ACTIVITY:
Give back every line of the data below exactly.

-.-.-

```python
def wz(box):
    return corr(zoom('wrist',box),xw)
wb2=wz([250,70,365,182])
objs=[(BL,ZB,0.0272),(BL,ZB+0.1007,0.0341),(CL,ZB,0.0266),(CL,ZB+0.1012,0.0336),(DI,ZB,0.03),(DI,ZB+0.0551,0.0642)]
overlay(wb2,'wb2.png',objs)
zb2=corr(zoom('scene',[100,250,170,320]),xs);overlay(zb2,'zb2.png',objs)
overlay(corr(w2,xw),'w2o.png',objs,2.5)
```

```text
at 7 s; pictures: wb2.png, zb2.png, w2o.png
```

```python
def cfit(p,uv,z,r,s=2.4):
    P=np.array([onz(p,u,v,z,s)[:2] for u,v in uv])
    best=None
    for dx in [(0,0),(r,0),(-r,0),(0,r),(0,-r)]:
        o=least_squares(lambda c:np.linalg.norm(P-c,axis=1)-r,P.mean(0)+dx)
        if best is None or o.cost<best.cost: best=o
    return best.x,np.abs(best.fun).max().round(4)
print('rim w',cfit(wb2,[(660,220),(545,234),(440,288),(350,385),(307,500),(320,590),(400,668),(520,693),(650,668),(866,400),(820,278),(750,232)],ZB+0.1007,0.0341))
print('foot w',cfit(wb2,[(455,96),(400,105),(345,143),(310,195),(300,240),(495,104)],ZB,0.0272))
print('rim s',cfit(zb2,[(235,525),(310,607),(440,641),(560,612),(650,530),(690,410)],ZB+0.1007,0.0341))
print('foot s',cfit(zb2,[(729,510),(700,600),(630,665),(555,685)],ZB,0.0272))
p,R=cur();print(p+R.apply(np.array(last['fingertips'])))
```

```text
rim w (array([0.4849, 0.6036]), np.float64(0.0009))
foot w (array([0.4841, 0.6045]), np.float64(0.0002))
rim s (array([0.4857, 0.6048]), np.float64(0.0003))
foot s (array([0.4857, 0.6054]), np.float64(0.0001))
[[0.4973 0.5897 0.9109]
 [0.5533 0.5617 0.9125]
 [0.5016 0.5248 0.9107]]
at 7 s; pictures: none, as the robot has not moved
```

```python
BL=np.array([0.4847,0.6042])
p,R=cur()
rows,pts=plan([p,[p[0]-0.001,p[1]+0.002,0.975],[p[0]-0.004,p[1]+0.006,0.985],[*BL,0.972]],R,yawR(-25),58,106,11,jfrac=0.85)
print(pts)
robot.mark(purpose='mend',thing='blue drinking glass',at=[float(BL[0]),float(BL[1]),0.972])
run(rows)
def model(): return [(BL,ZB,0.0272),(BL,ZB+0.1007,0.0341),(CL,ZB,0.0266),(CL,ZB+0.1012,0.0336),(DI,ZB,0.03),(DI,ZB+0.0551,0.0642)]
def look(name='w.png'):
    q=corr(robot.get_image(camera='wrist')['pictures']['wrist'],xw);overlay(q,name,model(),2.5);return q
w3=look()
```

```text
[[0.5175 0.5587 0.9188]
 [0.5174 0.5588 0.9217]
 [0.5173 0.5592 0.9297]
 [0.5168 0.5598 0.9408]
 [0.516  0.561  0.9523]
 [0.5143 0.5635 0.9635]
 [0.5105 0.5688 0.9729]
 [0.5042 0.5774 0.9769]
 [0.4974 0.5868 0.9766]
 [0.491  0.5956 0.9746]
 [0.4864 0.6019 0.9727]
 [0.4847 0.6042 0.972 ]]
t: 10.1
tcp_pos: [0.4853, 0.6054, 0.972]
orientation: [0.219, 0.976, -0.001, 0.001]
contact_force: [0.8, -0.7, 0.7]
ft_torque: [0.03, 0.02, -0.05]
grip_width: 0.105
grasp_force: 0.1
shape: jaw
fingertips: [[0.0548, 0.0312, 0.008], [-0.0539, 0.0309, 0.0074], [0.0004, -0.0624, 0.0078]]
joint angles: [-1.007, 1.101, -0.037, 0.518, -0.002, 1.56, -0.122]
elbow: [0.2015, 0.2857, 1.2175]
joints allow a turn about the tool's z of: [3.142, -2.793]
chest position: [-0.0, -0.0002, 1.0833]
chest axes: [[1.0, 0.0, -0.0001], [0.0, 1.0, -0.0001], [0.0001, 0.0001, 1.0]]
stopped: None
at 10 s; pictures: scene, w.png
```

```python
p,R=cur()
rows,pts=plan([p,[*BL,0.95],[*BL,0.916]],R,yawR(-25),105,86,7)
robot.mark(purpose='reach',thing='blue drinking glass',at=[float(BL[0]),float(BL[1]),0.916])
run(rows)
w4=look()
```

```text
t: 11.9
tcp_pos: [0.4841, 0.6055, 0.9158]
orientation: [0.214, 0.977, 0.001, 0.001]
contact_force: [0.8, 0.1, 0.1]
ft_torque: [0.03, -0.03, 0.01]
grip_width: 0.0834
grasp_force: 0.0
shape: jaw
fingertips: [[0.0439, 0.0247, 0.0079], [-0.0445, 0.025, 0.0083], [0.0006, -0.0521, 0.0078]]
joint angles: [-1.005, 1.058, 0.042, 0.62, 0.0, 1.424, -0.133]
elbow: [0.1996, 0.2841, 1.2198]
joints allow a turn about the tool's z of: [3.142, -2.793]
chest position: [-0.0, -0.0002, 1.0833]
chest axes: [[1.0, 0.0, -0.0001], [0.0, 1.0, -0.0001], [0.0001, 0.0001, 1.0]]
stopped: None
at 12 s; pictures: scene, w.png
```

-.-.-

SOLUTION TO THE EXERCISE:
```python
def wz(box):
    return corr(zoom('wrist',box),xw)
wb2=wz([250,70,365,182])
objs=[(BL,ZB,0.0272),(BL,ZB+0.1007,0.0341),(CL,ZB,0.0266),(CL,ZB+0.1012,0.0336),(DI,ZB,0.03),(DI,ZB+0.0551,0.0642)]
overlay(wb2,'wb2.png',objs)
zb2=corr(zoom('scene',[100,250,170,320]),xs);overlay(zb2,'zb2.png',objs)
overlay(corr(w2,xw),'w2o.png',objs,2.5)
```

```text
at 7 s; pictures: wb2.png, zb2.png, w2o.png
```

```python
def cfit(p,uv,z,r,s=2.4):
    P=np.array([onz(p,u,v,z,s)[:2] for u,v in uv])
    best=None
    for dx in [(0,0),(r,0),(-r,0),(0,r),(0,-r)]:
        o=least_squares(lambda c:np.linalg.norm(P-c,axis=1)-r,P.mean(0)+dx)
        if best is None or o.cost<best.cost: best=o
    return best.x,np.abs(best.fun).max().round(4)
print('rim w',cfit(wb2,[(660,220),(545,234),(440,288),(350,385),(307,500),(320,590),(400,668),(520,693),(650,668),(866,400),(820,278),(750,232)],ZB+0.1007,0.0341))
print('foot w',cfit(wb2,[(455,96),(400,105),(345,143),(310,195),(300,240),(495,104)],ZB,0.0272))
print('rim s',cfit(zb2,[(235,525),(310,607),(440,641),(560,612),(650,530),(690,410)],ZB+0.1007,0.0341))
print('foot s',cfit(zb2,[(729,510),(700,600),(630,665),(555,685)],ZB,0.0272))
p,R=cur();print(p+R.apply(np.array(last['fingertips'])))
```

```text
rim w (array([0.4849, 0.6036]), np.float64(0.0009))
foot w (array([0.4841, 0.6045]), np.float64(0.0002))
rim s (array([0.4857, 0.6048]), np.float64(0.0003))
foot s (array([0.4857, 0.6054]), np.float64(0.0001))
[[0.4973 0.5897 0.9109]
 [0.5533 0.5617 0.9125]
 [0.5016 0.5248 0.9107]]
at 7 s; pictures: none, as the robot has not moved
```

```python
BL=np.array([0.4847,0.6042])
p,R=cur()
rows,pts=plan([p,[p[0]-0.001,p[1]+0.002,0.975],[p[0]-0.004,p[1]+0.006,0.985],[*BL,0.972]],R,yawR(-25),58,106,11,jfrac=0.85)
print(pts)
robot.mark(purpose='mend',thing='blue drinking glass',at=[float(BL[0]),float(BL[1]),0.972])
run(rows)
def model(): return [(BL,ZB,0.0272),(BL,ZB+0.1007,0.0341),(CL,ZB,0.0266),(CL,ZB+0.1012,0.0336),(DI,ZB,0.03),(DI,ZB+0.0551,0.0642)]
def look(name='w.png'):
    q=corr(robot.get_image(camera='wrist')['pictures']['wrist'],xw);overlay(q,name,model(),2.5);return q
w3=look()
```

```text
[[0.5175 0.5587 0.9188]
 [0.5174 0.5588 0.9217]
 [0.5173 0.5592 0.9297]
 [0.5168 0.5598 0.9408]
 [0.516  0.561  0.9523]
 [0.5143 0.5635 0.9635]
 [0.5105 0.5688 0.9729]
 [0.5042 0.5774 0.9769]
 [0.4974 0.5868 0.9766]
 [0.491  0.5956 0.9746]
 [0.4864 0.6019 0.9727]
 [0.4847 0.6042 0.972 ]]
t: 10.1
tcp_pos: [0.4853, 0.6054, 0.972]
orientation: [0.219, 0.976, -0.001, 0.001]
contact_force: [0.8, -0.7, 0.7]
ft_torque: [0.03, 0.02, -0.05]
grip_width: 0.105
grasp_force: 0.1
shape: jaw
fingertips: [[0.0548, 0.0312, 0.008], [-0.0539, 0.0309, 0.0074], [0.0004, -0.0624, 0.0078]]
joint angles: [-1.007, 1.101, -0.037, 0.518, -0.002, 1.56, -0.122]
elbow: [0.2015, 0.2857, 1.2175]
joints allow a turn about the tool's z of: [3.142, -2.793]
chest position: [-0.0, -0.0002, 1.0833]
chest axes: [[1.0, 0.0, -0.0001], [0.0, 1.0, -0.0001], [0.0001, 0.0001, 1.0]]
stopped: None
at 10 s; pictures: scene, w.png
```

```python
p,R=cur()
rows,pts=plan([p,[*BL,0.95],[*BL,0.916]],R,yawR(-25),105,86,7)
robot.mark(purpose='reach',thing='blue drinking glass',at=[float(BL[0]),float(BL[1]),0.916])
run(rows)
w4=look()
```

```text
t: 11.9
tcp_pos: [0.4841, 0.6055, 0.9158]
orientation: [0.214, 0.977, 0.001, 0.001]
contact_force: [0.8, 0.1, 0.1]
ft_torque: [0.03, -0.03, 0.01]
grip_width: 0.0834
grasp_force: 0.0
shape: jaw
fingertips: [[0.0439, 0.0247, 0.0079], [-0.0445, 0.025, 0.0083], [0.0006, -0.0521, 0.0078]]
joint angles: [-1.005, 1.058, 0.042, 0.62, 0.0, 1.424, -0.133]
elbow: [0.1996, 0.2841, 1.2198]
joints allow a turn about the tool's z of: [3.142, -2.793]
chest position: [-0.0, -0.0002, 1.0833]
chest axes: [[1.0, 0.0, -0.0001], [0.0, 1.0, -0.0001], [0.0001, 0.0001, 1.0]]
stopped: None
at 12 s; pictures: scene, w.png
```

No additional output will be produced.